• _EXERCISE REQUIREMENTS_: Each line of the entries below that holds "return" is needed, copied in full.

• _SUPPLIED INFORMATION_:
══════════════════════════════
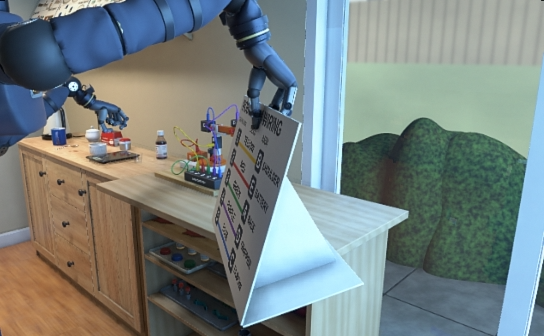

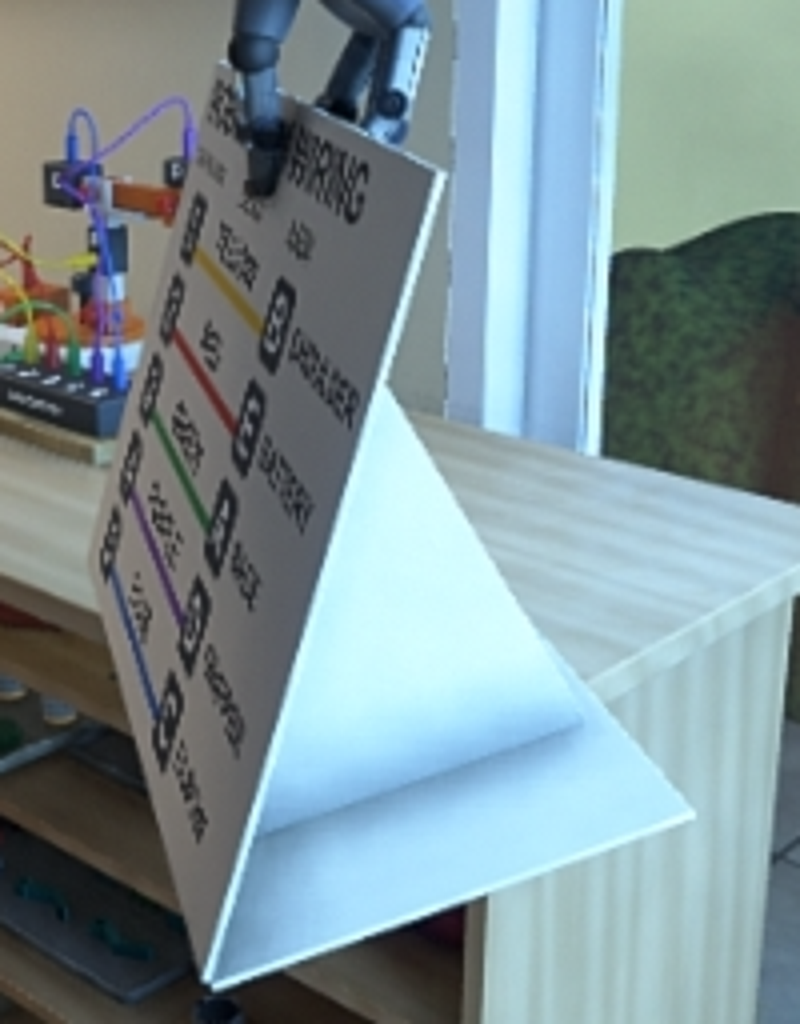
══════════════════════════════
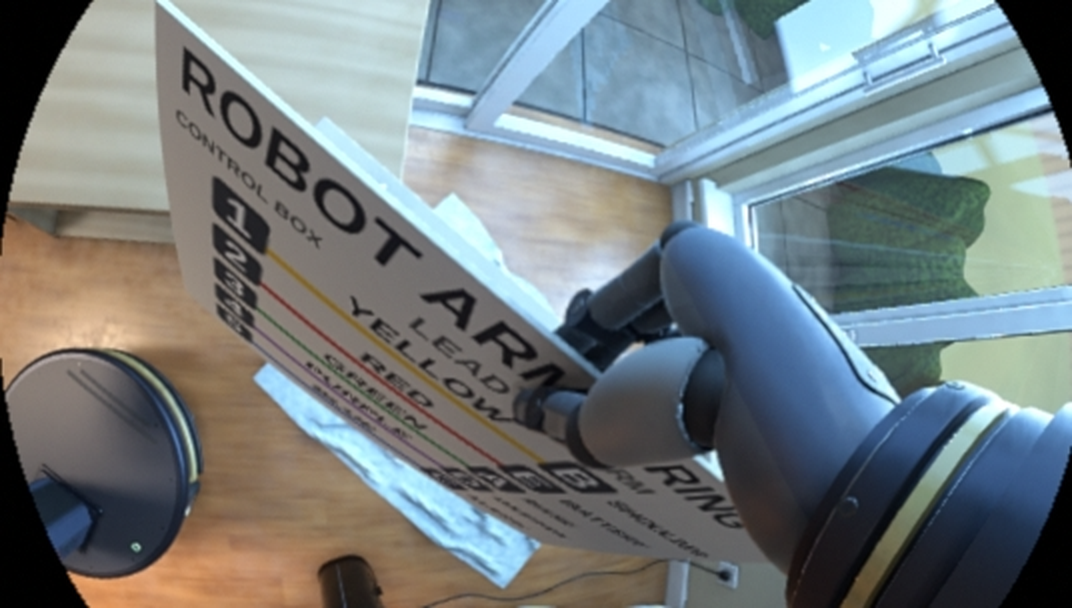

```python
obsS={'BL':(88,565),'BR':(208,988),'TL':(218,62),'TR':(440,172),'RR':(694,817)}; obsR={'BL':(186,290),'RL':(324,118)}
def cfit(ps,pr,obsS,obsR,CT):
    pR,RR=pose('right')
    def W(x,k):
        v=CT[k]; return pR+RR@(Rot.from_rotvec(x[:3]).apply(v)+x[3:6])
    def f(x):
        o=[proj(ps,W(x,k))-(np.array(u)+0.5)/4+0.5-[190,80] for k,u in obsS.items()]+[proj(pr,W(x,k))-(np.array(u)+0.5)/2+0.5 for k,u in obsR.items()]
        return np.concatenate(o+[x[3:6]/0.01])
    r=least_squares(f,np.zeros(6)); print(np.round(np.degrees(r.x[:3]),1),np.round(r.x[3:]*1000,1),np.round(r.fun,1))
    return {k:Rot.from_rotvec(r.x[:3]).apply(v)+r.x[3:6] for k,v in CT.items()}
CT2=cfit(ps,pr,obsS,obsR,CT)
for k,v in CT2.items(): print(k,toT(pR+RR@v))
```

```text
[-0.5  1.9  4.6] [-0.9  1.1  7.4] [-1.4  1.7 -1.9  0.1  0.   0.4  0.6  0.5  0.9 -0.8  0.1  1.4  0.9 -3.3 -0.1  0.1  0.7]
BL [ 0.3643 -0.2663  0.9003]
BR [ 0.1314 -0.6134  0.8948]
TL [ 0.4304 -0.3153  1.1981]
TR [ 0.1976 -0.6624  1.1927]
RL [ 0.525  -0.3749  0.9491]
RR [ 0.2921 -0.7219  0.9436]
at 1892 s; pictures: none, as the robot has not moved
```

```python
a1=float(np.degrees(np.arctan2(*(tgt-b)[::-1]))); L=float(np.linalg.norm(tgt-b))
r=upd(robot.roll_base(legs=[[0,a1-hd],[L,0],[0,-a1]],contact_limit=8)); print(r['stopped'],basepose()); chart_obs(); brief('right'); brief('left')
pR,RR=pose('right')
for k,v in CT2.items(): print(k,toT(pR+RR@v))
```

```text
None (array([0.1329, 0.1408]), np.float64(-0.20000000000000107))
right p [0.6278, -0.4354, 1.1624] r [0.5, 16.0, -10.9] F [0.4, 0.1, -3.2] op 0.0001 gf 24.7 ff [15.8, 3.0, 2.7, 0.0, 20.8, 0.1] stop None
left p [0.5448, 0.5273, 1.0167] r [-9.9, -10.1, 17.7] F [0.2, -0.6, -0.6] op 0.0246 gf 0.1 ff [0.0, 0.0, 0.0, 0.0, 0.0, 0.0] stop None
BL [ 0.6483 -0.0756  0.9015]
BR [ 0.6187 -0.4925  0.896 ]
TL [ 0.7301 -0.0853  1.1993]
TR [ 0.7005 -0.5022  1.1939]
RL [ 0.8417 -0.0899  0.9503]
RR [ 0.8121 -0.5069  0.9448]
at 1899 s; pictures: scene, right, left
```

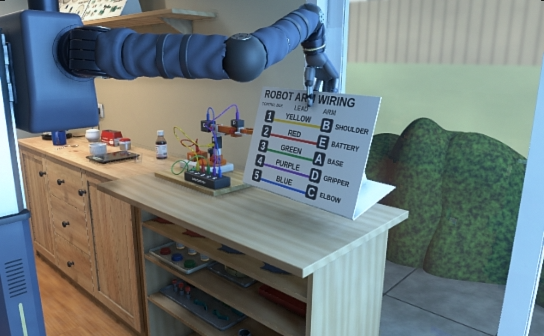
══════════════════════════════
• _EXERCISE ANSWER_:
        v=CT[k]; return pR+RR@(Rot.from_rotvec(x[:3]).apply(v)+x[3:6])
        return np.concatenate(o+[x[3:6]/0.01])
    return {k:Rot.from_rotvec(r.x[:3]).apply(v)+r.x[3:6] for k,v in CT.items()}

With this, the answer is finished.